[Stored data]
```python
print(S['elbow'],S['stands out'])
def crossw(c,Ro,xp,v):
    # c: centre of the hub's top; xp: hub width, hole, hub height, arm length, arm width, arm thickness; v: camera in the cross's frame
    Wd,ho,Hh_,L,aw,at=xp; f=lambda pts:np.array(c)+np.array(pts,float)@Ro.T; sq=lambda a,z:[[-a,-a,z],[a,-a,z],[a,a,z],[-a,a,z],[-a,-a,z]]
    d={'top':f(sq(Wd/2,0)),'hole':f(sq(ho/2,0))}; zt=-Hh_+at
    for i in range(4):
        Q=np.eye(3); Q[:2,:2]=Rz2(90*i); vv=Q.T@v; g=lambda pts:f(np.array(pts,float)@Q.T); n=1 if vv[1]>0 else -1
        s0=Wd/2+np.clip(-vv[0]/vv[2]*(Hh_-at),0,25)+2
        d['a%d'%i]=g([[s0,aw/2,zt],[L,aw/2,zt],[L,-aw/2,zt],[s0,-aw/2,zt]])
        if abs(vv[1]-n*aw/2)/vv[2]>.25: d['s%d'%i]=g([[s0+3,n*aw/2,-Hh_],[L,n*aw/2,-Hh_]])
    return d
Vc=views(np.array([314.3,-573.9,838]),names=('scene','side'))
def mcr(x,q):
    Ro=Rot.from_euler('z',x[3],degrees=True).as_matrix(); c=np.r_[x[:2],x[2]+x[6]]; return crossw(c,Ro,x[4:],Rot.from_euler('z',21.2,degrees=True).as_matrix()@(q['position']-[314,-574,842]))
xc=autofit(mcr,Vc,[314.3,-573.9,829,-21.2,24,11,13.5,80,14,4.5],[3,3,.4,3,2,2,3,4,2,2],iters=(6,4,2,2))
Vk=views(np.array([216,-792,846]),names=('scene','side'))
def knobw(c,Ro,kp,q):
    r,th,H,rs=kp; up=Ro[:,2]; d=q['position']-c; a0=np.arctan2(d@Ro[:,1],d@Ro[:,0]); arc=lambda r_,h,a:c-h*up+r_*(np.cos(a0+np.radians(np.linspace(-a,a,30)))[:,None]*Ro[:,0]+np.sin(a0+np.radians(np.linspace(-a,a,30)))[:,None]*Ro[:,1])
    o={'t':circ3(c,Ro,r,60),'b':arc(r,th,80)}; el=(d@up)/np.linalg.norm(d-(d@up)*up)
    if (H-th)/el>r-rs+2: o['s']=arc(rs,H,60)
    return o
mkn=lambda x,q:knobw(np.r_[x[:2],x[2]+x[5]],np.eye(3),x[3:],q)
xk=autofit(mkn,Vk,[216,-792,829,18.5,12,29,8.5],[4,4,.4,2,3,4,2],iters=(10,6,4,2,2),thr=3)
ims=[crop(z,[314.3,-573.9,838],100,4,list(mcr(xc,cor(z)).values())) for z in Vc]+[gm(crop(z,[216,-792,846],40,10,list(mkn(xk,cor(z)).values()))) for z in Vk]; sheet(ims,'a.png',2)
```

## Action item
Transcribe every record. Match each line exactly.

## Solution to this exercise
```python
print(S['elbow'],S['stands out'])
def crossw(c,Ro,xp,v):
    # c: centre of the hub's top; xp: hub width, hole, hub height, arm length, arm width, arm thickness; v: camera in the cross's frame
    Wd,ho,Hh_,L,aw,at=xp; f=lambda pts:np.array(c)+np.array(pts,float)@Ro.T; sq=lambda a,z:[[-a,-a,z],[a,-a,z],[a,a,z],[-a,a,z],[-a,-a,z]]
    d={'top':f(sq(Wd/2,0)),'hole':f(sq(ho/2,0))}; zt=-Hh_+at
    for i in range(4):
        Q=np.eye(3); Q[:2,:2]=Rz2(90*i); vv=Q.T@v; g=lambda pts:f(np.array(pts,float)@Q.T); n=1 if vv[1]>0 else -1
        s0=Wd/2+np.clip(-vv[0]/vv[2]*(Hh_-at),0,25)+2
        d['a%d'%i]=g([[s0,aw/2,zt],[L,aw/2,zt],[L,-aw/2,zt],[s0,-aw/2,zt]])
        if abs(vv[1]-n*aw/2)/vv[2]>.25: d['s%d'%i]=g([[s0+3,n*aw/2,-Hh_],[L,n*aw/2,-Hh_]])
    return d
Vc=views(np.array([314.3,-573.9,838]),names=('scene','side'))
def mcr(x,q):
    Ro=Rot.from_euler('z',x[3],degrees=True).as_matrix(); c=np.r_[x[:2],x[2]+x[6]]; return crossw(c,Ro,x[4:],Rot.from_euler('z',21.2,degrees=True).as_matrix()@(q['position']-[314,-574,842]))
xc=autofit(mcr,Vc,[314.3,-573.9,829,-21.2,24,11,13.5,80,14,4.5],[3,3,.4,3,2,2,3,4,2,2],iters=(6,4,2,2))
Vk=views(np.array([216,-792,846]),names=('scene','side'))
def knobw(c,Ro,kp,q):
    r,th,H,rs=kp; up=Ro[:,2]; d=q['position']-c; a0=np.arctan2(d@Ro[:,1],d@Ro[:,0]); arc=lambda r_,h,a:c-h*up+r_*(np.cos(a0+np.radians(np.linspace(-a,a,30)))[:,None]*Ro[:,0]+np.sin(a0+np.radians(np.linspace(-a,a,30)))[:,None]*Ro[:,1])
    o={'t':circ3(c,Ro,r,60),'b':arc(r,th,80)}; el=(d@up)/np.linalg.norm(d-(d@up)*up)
    if (H-th)/el>r-rs+2: o['s']=arc(rs,H,60)
    return o
mkn=lambda x,q:knobw(np.r_[x[:2],x[2]+x[5]],np.eye(3),x[3:],q)
xk=autofit(mkn,Vk,[216,-792,829,18.5,12,29,8.5],[4,4,.4,2,3,4,2],iters=(10,6,4,2,2),thr=3)
ims=[crop(z,[314.3,-573.9,838],100,4,list(mcr(xc,cor(z)).values())) for z in Vc]+[gm(crop(z,[216,-792,846],40,10,list(mkn(xk,cor(z)).values()))) for z in Vk]; sheet(ims,'a.png',2)
```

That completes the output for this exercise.